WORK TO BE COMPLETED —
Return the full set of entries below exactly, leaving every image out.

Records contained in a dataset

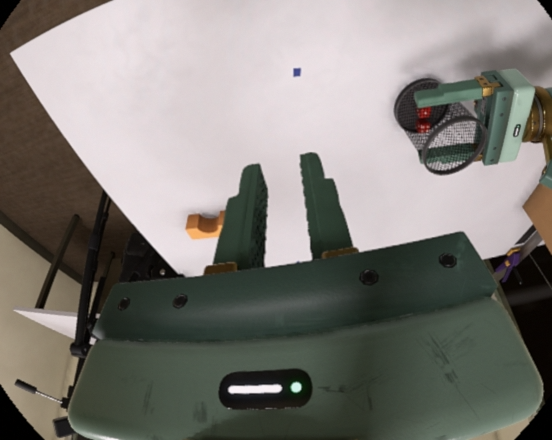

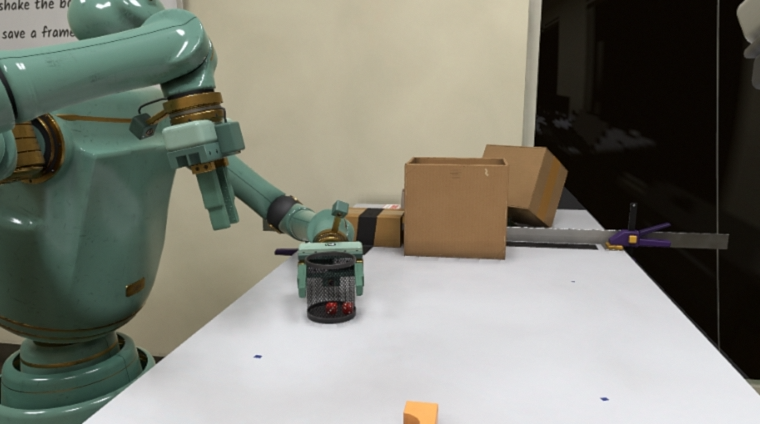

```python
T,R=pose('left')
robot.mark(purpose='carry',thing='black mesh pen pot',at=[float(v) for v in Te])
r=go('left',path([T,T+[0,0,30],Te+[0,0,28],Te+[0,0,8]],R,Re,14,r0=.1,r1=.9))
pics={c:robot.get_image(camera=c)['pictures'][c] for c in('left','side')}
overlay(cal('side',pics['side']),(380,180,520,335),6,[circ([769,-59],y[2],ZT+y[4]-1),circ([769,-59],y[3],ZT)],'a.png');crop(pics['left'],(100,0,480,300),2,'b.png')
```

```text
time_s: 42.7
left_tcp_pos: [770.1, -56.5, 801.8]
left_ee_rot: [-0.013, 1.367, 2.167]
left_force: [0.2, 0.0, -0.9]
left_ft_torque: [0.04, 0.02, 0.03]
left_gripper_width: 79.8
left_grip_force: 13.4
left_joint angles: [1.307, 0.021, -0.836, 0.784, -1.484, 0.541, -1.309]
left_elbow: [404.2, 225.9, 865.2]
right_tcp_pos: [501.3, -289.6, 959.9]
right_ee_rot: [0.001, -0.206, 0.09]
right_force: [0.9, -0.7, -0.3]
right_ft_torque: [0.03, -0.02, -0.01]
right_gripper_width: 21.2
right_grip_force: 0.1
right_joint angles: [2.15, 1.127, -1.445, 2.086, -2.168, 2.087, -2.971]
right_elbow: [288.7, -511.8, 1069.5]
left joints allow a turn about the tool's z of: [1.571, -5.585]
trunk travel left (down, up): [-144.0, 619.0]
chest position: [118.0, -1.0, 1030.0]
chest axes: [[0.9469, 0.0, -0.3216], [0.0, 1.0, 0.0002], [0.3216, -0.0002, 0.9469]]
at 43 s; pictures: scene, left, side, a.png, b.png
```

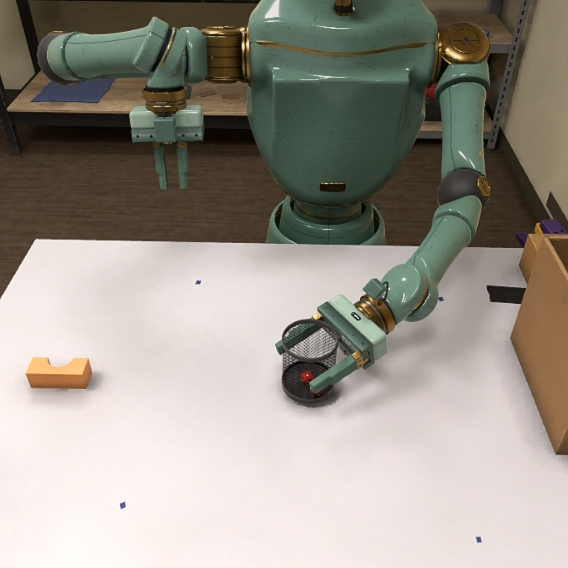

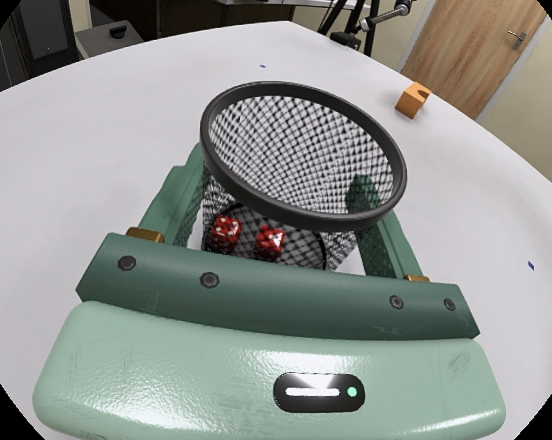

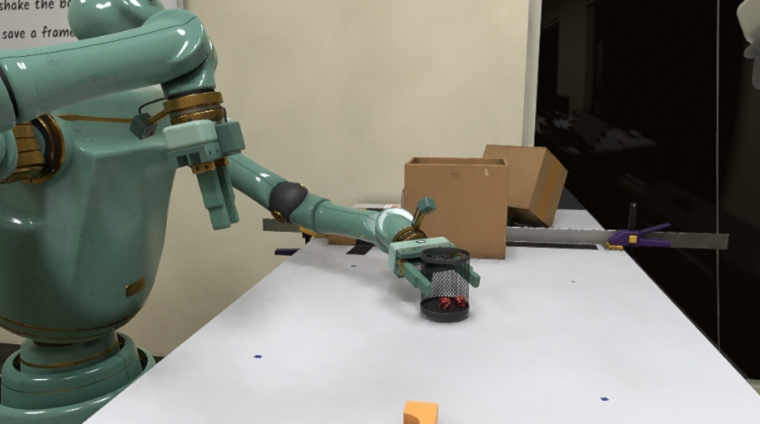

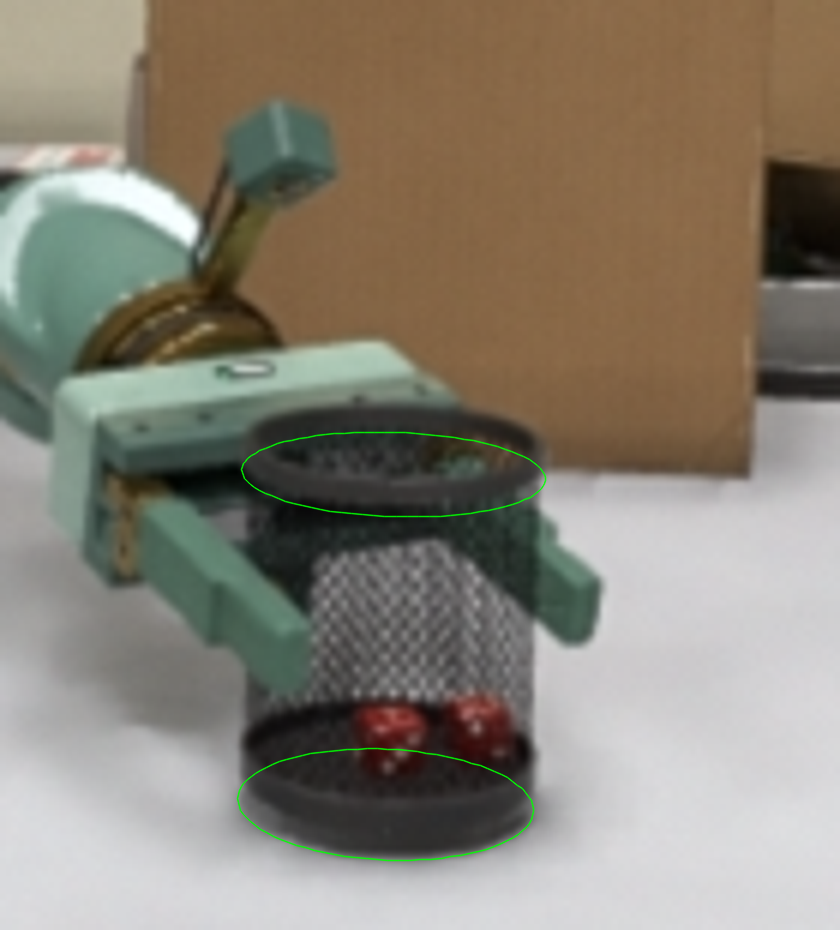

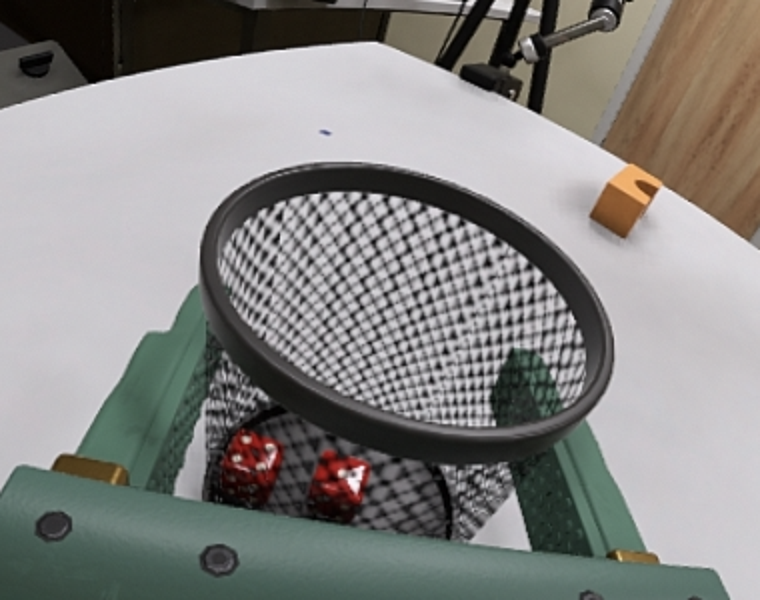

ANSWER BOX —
```python
T,R=pose('left')
robot.mark(purpose='carry',thing='black mesh pen pot',at=[float(v) for v in Te])
r=go('left',path([T,T+[0,0,30],Te+[0,0,28],Te+[0,0,8]],R,Re,14,r0=.1,r1=.9))
pics={c:robot.get_image(camera=c)['pictures'][c] for c in('left','side')}
overlay(cal('side',pics['side']),(380,180,520,335),6,[circ([769,-59],y[2],ZT+y[4]-1),circ([769,-59],y[3],ZT)],'a.png');crop(pics['left'],(100,0,480,300),2,'b.png')
```

```text
time_s: 42.7
left_tcp_pos: [770.1, -56.5, 801.8]
left_ee_rot: [-0.013, 1.367, 2.167]
left_force: [0.2, 0.0, -0.9]
left_ft_torque: [0.04, 0.02, 0.03]
left_gripper_width: 79.8
left_grip_force: 13.4
left_joint angles: [1.307, 0.021, -0.836, 0.784, -1.484, 0.541, -1.309]
left_elbow: [404.2, 225.9, 865.2]
right_tcp_pos: [501.3, -289.6, 959.9]
right_ee_rot: [0.001, -0.206, 0.09]
right_force: [0.9, -0.7, -0.3]
right_ft_torque: [0.03, -0.02, -0.01]
right_gripper_width: 21.2
right_grip_force: 0.1
right_joint angles: [2.15, 1.127, -1.445, 2.086, -2.168, 2.087, -2.971]
right_elbow: [288.7, -511.8, 1069.5]
left joints allow a turn about the tool's z of: [1.571, -5.585]
trunk travel left (down, up): [-144.0, 619.0]
chest position: [118.0, -1.0, 1030.0]
chest axes: [[0.9469, 0.0, -0.3216], [0.0, 1.0, 0.0002], [0.3216, -0.0002, 0.9469]]
at 43 s; pictures: scene, left, side, a.png, b.png
```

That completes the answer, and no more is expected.